This is quite some novel. The quote that prefaces White Tears ends with the line ‘I didn’t know right from wrong’ and somehow the story of Seth, a recording engineer obsessed with sound, who makes his own recording equipment sensitive enough to pick up voices from the past, unfolds into a tale that brings history into the present forcing old wrongs out into the light in a way that offers no redemption. What has happened is always happening, remnants of old sound waves reverberating around us, waiting for us to tune into their frequency.
So whilst the novel is about music, most specifically the blues, it is also about race and the history of black slavery and oppression in America. The white tears are those shed by the privileged, desperate to make up for the behaviour of their ancestors but unwilling or unable to part with their winnings.
The old song Seth picks up on his equipment pours the past into his ears and those of his partner, Carter, the youngest of the rich and influential Wallace family who built their wealth in the South through the labour of the unfairly imprisoned or badly paid black man. Longing to hear authentic sound, the two young men find themselves living the authentic suffering that infuses the blues they love so much.
White Tears is part detective story, part cautionary tale and a definite new contributor to the great American novel. From the first pages I felt myself drawn in, there was a feeling of Paul Auster-like biblical puzzle, and a love of language, a respect for the sound of words that draws you through some dark and magical storylines.
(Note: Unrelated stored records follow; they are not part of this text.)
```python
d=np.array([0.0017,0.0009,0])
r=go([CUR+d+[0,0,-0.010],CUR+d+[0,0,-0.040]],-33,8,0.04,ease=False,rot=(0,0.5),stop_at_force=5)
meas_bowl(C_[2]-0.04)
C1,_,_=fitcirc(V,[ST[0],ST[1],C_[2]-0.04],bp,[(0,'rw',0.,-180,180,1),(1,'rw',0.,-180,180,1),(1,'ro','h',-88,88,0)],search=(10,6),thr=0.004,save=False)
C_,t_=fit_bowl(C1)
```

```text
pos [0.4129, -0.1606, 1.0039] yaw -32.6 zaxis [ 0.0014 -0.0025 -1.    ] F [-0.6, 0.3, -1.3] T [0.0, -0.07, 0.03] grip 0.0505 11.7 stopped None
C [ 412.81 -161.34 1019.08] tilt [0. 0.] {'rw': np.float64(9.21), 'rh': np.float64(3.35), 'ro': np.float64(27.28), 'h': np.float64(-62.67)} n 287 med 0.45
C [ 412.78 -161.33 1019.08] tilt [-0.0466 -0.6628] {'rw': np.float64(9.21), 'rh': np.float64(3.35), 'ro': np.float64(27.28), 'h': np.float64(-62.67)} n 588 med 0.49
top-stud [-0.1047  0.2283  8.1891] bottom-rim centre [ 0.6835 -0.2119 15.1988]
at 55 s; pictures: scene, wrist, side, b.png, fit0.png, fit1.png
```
By the end my teeth are on edge, my heart has worked its way into my mouth, and I no longer know what is right or wrong, how any of us can hope to understand or atone for a past whose black tunes sing right out of our white noise.
White Tears is an impressive and frightening novel that wonders when we’ll be able to step inside a human skin and forget its colour; when we’ll be able to protect the dispossessed rather than those with money. However we try to bury the wrongs of the past, in White Tears it can never be fully erased, its angry buzzing always whining at the edges of our conscious hearing.